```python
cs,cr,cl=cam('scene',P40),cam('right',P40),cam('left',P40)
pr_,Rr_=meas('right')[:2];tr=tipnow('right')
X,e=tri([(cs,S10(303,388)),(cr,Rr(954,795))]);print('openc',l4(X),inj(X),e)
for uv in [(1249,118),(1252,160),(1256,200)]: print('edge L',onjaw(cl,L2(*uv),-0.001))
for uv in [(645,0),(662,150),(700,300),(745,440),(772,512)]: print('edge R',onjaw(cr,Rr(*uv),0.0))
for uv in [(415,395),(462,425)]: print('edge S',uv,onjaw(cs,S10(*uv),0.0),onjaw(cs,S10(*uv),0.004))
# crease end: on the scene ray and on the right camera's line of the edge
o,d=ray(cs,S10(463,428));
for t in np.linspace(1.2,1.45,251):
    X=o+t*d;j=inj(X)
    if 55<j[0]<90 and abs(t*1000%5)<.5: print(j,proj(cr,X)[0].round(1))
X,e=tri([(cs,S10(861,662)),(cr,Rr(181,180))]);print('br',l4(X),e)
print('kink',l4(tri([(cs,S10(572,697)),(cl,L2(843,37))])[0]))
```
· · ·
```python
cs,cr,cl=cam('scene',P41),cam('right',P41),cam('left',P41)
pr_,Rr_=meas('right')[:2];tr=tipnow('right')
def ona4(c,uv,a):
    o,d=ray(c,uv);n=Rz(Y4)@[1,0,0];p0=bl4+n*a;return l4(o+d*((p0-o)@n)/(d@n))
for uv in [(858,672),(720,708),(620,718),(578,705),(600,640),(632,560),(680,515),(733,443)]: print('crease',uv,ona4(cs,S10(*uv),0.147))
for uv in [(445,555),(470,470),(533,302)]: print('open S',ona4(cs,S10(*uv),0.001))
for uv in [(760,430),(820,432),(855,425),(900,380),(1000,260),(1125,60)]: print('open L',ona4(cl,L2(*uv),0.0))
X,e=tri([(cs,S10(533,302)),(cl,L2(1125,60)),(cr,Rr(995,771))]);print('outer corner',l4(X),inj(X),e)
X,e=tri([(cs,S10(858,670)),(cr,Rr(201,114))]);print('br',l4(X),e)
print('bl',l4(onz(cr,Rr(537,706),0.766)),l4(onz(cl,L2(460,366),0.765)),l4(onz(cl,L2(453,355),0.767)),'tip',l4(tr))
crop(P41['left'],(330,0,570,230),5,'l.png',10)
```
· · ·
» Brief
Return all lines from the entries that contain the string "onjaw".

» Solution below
for uv in [(1249,118),(1252,160),(1256,200)]: print('edge L',onjaw(cl,L2(*uv),-0.001))
for uv in [(645,0),(662,150),(700,300),(745,440),(772,512)]: print('edge R',onjaw(cr,Rr(*uv),0.0))
for uv in [(415,395),(462,425)]: print('edge S',uv,onjaw(cs,S10(*uv),0.0),onjaw(cs,S10(*uv),0.004))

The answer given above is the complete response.